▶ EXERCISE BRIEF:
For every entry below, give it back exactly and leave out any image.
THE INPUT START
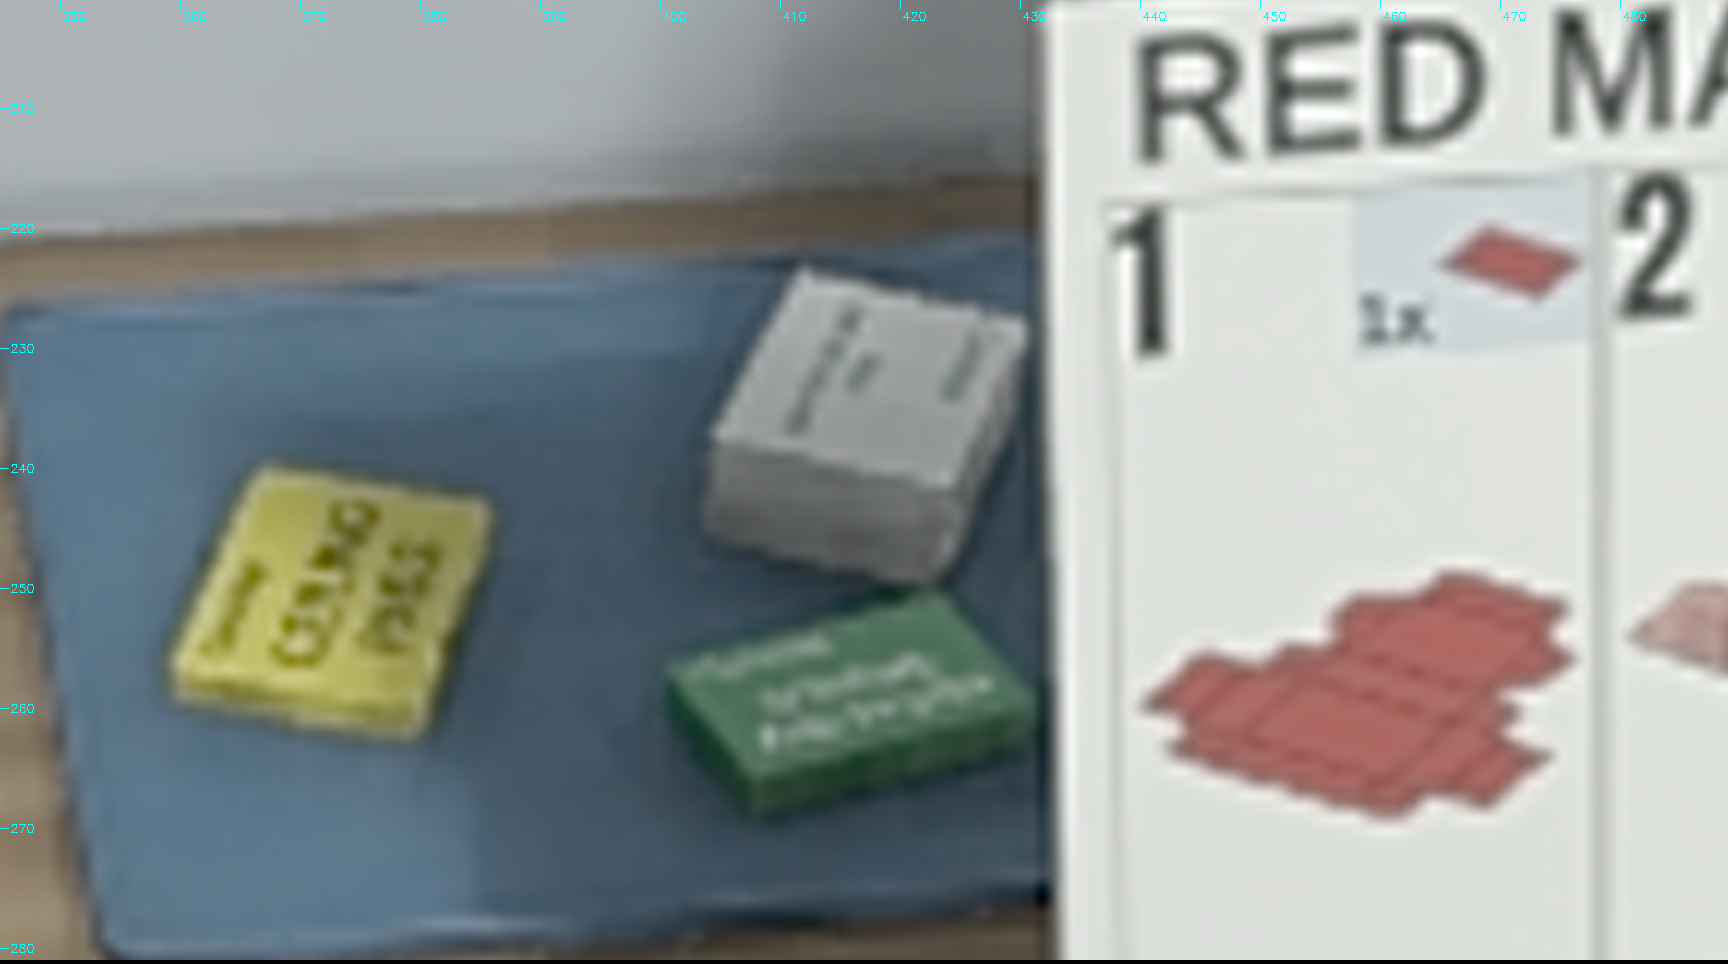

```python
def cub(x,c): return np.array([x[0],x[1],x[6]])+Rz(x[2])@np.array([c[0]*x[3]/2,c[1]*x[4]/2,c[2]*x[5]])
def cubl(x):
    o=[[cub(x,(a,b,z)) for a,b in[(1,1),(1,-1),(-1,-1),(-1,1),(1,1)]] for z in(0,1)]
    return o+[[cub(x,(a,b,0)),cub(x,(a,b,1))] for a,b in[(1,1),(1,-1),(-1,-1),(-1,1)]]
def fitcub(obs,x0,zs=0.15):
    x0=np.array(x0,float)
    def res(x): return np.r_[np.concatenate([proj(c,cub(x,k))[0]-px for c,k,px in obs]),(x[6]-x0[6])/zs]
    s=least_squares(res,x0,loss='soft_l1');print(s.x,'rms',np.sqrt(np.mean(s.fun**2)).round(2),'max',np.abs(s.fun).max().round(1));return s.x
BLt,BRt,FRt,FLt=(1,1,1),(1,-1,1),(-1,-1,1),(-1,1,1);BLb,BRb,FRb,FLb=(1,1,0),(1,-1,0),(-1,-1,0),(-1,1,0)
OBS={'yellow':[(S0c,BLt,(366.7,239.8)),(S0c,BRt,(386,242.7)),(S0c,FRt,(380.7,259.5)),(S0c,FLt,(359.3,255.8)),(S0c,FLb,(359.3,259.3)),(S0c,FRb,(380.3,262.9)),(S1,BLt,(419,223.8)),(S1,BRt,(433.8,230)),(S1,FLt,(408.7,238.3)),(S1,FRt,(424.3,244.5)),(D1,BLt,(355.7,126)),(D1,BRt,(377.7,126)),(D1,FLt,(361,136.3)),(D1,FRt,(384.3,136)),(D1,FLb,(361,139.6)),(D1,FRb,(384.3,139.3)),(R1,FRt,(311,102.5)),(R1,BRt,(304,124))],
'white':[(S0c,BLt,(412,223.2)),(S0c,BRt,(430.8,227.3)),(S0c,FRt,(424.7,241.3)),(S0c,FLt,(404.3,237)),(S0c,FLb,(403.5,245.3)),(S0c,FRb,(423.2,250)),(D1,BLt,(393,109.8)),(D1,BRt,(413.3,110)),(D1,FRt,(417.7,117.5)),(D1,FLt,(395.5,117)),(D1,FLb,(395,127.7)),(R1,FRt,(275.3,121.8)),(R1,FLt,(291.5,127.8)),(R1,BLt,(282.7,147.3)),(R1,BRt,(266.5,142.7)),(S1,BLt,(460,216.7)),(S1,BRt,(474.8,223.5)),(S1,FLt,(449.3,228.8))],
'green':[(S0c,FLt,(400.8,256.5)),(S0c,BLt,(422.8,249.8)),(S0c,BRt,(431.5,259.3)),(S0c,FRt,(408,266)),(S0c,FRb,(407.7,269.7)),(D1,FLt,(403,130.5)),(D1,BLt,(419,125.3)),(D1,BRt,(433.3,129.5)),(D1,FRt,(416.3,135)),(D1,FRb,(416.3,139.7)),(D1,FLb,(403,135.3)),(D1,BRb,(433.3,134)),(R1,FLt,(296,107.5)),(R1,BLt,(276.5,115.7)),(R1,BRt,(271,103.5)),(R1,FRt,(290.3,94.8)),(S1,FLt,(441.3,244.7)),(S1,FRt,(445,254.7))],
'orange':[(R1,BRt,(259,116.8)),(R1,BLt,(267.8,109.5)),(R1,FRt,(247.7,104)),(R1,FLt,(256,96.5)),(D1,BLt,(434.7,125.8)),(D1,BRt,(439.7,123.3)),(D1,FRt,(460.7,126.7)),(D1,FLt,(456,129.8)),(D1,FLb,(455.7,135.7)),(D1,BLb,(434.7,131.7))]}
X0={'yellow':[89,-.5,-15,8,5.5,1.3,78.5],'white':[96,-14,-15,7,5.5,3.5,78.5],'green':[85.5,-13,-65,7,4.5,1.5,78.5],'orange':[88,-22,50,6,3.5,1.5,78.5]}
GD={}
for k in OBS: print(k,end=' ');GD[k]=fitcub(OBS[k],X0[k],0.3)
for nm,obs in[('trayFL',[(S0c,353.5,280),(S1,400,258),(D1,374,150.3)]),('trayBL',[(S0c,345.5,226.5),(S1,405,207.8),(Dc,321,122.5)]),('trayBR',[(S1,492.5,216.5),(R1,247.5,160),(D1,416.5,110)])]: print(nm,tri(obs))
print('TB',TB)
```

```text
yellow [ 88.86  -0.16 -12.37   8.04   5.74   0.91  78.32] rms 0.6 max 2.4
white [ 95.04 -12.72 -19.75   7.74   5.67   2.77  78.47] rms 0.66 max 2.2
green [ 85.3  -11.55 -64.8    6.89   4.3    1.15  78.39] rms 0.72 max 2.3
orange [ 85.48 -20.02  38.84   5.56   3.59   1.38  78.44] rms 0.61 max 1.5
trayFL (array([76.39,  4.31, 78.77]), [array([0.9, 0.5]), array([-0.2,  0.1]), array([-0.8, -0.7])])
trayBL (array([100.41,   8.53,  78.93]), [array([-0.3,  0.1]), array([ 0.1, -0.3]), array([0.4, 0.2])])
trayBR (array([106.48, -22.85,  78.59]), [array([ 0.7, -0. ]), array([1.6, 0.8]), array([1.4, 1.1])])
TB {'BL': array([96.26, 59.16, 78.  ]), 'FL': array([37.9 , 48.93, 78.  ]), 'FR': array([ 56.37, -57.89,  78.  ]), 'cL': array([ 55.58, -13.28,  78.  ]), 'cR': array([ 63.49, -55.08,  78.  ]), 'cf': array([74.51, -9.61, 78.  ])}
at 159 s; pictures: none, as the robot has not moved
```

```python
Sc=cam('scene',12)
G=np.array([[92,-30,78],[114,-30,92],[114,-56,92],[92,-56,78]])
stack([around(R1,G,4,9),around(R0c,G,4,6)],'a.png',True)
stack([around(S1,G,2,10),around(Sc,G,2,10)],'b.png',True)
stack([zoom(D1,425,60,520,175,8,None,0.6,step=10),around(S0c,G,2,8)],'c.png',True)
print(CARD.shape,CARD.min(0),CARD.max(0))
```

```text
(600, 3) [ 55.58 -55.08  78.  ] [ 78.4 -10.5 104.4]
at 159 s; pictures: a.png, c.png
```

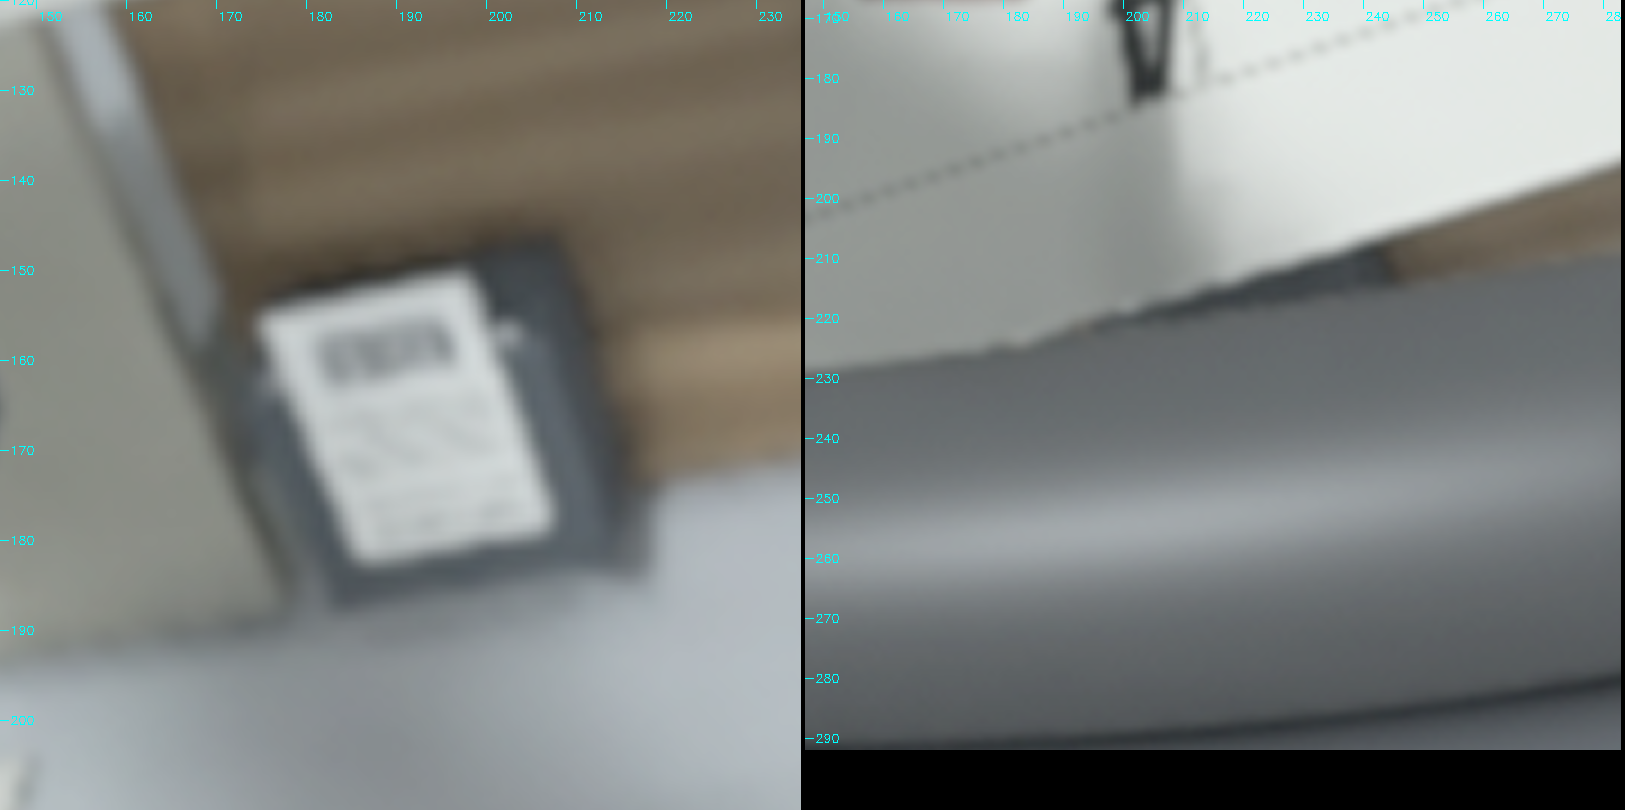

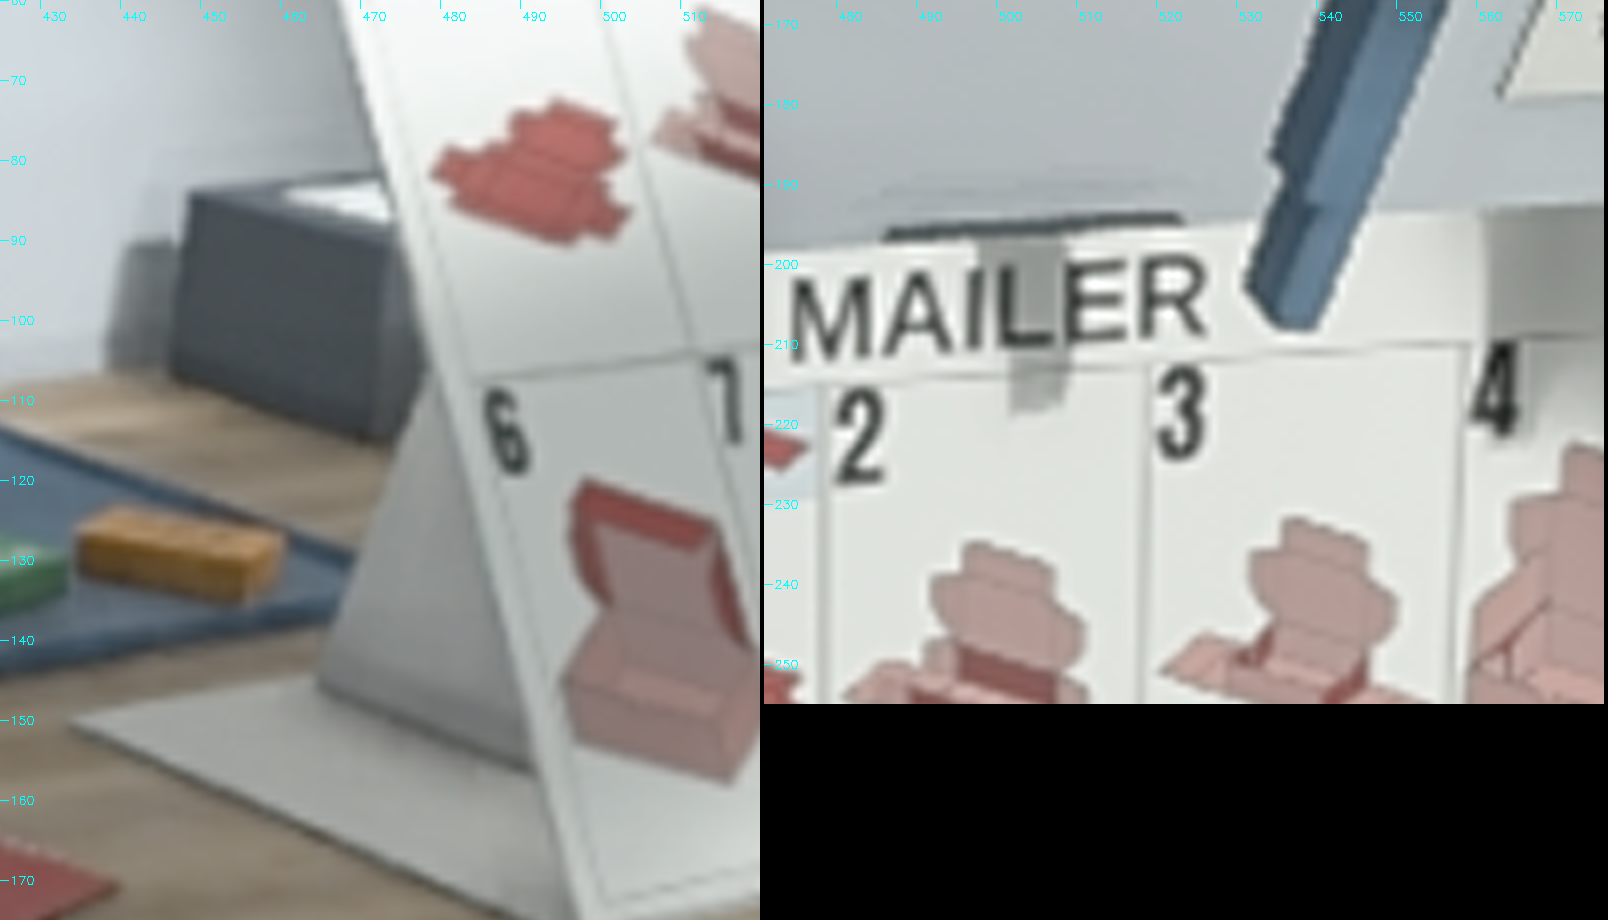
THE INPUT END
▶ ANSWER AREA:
```python
def cub(x,c): return np.array([x[0],x[1],x[6]])+Rz(x[2])@np.array([c[0]*x[3]/2,c[1]*x[4]/2,c[2]*x[5]])
def cubl(x):
    o=[[cub(x,(a,b,z)) for a,b in[(1,1),(1,-1),(-1,-1),(-1,1),(1,1)]] for z in(0,1)]
    return o+[[cub(x,(a,b,0)),cub(x,(a,b,1))] for a,b in[(1,1),(1,-1),(-1,-1),(-1,1)]]
def fitcub(obs,x0,zs=0.15):
    x0=np.array(x0,float)
    def res(x): return np.r_[np.concatenate([proj(c,cub(x,k))[0]-px for c,k,px in obs]),(x[6]-x0[6])/zs]
    s=least_squares(res,x0,loss='soft_l1');print(s.x,'rms',np.sqrt(np.mean(s.fun**2)).round(2),'max',np.abs(s.fun).max().round(1));return s.x
BLt,BRt,FRt,FLt=(1,1,1),(1,-1,1),(-1,-1,1),(-1,1,1);BLb,BRb,FRb,FLb=(1,1,0),(1,-1,0),(-1,-1,0),(-1,1,0)
OBS={'yellow':[(S0c,BLt,(366.7,239.8)),(S0c,BRt,(386,242.7)),(S0c,FRt,(380.7,259.5)),(S0c,FLt,(359.3,255.8)),(S0c,FLb,(359.3,259.3)),(S0c,FRb,(380.3,262.9)),(S1,BLt,(419,223.8)),(S1,BRt,(433.8,230)),(S1,FLt,(408.7,238.3)),(S1,FRt,(424.3,244.5)),(D1,BLt,(355.7,126)),(D1,BRt,(377.7,126)),(D1,FLt,(361,136.3)),(D1,FRt,(384.3,136)),(D1,FLb,(361,139.6)),(D1,FRb,(384.3,139.3)),(R1,FRt,(311,102.5)),(R1,BRt,(304,124))],
'white':[(S0c,BLt,(412,223.2)),(S0c,BRt,(430.8,227.3)),(S0c,FRt,(424.7,241.3)),(S0c,FLt,(404.3,237)),(S0c,FLb,(403.5,245.3)),(S0c,FRb,(423.2,250)),(D1,BLt,(393,109.8)),(D1,BRt,(413.3,110)),(D1,FRt,(417.7,117.5)),(D1,FLt,(395.5,117)),(D1,FLb,(395,127.7)),(R1,FRt,(275.3,121.8)),(R1,FLt,(291.5,127.8)),(R1,BLt,(282.7,147.3)),(R1,BRt,(266.5,142.7)),(S1,BLt,(460,216.7)),(S1,BRt,(474.8,223.5)),(S1,FLt,(449.3,228.8))],
'green':[(S0c,FLt,(400.8,256.5)),(S0c,BLt,(422.8,249.8)),(S0c,BRt,(431.5,259.3)),(S0c,FRt,(408,266)),(S0c,FRb,(407.7,269.7)),(D1,FLt,(403,130.5)),(D1,BLt,(419,125.3)),(D1,BRt,(433.3,129.5)),(D1,FRt,(416.3,135)),(D1,FRb,(416.3,139.7)),(D1,FLb,(403,135.3)),(D1,BRb,(433.3,134)),(R1,FLt,(296,107.5)),(R1,BLt,(276.5,115.7)),(R1,BRt,(271,103.5)),(R1,FRt,(290.3,94.8)),(S1,FLt,(441.3,244.7)),(S1,FRt,(445,254.7))],
'orange':[(R1,BRt,(259,116.8)),(R1,BLt,(267.8,109.5)),(R1,FRt,(247.7,104)),(R1,FLt,(256,96.5)),(D1,BLt,(434.7,125.8)),(D1,BRt,(439.7,123.3)),(D1,FRt,(460.7,126.7)),(D1,FLt,(456,129.8)),(D1,FLb,(455.7,135.7)),(D1,BLb,(434.7,131.7))]}
X0={'yellow':[89,-.5,-15,8,5.5,1.3,78.5],'white':[96,-14,-15,7,5.5,3.5,78.5],'green':[85.5,-13,-65,7,4.5,1.5,78.5],'orange':[88,-22,50,6,3.5,1.5,78.5]}
GD={}
for k in OBS: print(k,end=' ');GD[k]=fitcub(OBS[k],X0[k],0.3)
for nm,obs in[('trayFL',[(S0c,353.5,280),(S1,400,258),(D1,374,150.3)]),('trayBL',[(S0c,345.5,226.5),(S1,405,207.8),(Dc,321,122.5)]),('trayBR',[(S1,492.5,216.5),(R1,247.5,160),(D1,416.5,110)])]: print(nm,tri(obs))
print('TB',TB)
```

```text
yellow [ 88.86  -0.16 -12.37   8.04   5.74   0.91  78.32] rms 0.6 max 2.4
white [ 95.04 -12.72 -19.75   7.74   5.67   2.77  78.47] rms 0.66 max 2.2
green [ 85.3  -11.55 -64.8    6.89   4.3    1.15  78.39] rms 0.72 max 2.3
orange [ 85.48 -20.02  38.84   5.56   3.59   1.38  78.44] rms 0.61 max 1.5
trayFL (array([76.39,  4.31, 78.77]), [array([0.9, 0.5]), array([-0.2,  0.1]), array([-0.8, -0.7])])
trayBL (array([100.41,   8.53,  78.93]), [array([-0.3,  0.1]), array([ 0.1, -0.3]), array([0.4, 0.2])])
trayBR (array([106.48, -22.85,  78.59]), [array([ 0.7, -0. ]), array([1.6, 0.8]), array([1.4, 1.1])])
TB {'BL': array([96.26, 59.16, 78.  ]), 'FL': array([37.9 , 48.93, 78.  ]), 'FR': array([ 56.37, -57.89,  78.  ]), 'cL': array([ 55.58, -13.28,  78.  ]), 'cR': array([ 63.49, -55.08,  78.  ]), 'cf': array([74.51, -9.61, 78.  ])}
at 159 s; pictures: none, as the robot has not moved
```

```python
Sc=cam('scene',12)
G=np.array([[92,-30,78],[114,-30,92],[114,-56,92],[92,-56,78]])
stack([around(R1,G,4,9),around(R0c,G,4,6)],'a.png',True)
stack([around(S1,G,2,10),around(Sc,G,2,10)],'b.png',True)
stack([zoom(D1,425,60,520,175,8,None,0.6,step=10),around(S0c,G,2,8)],'c.png',True)
print(CARD.shape,CARD.min(0),CARD.max(0))
```

```text
(600, 3) [ 55.58 -55.08  78.  ] [ 78.4 -10.5 104.4]
at 159 s; pictures: a.png, c.png
```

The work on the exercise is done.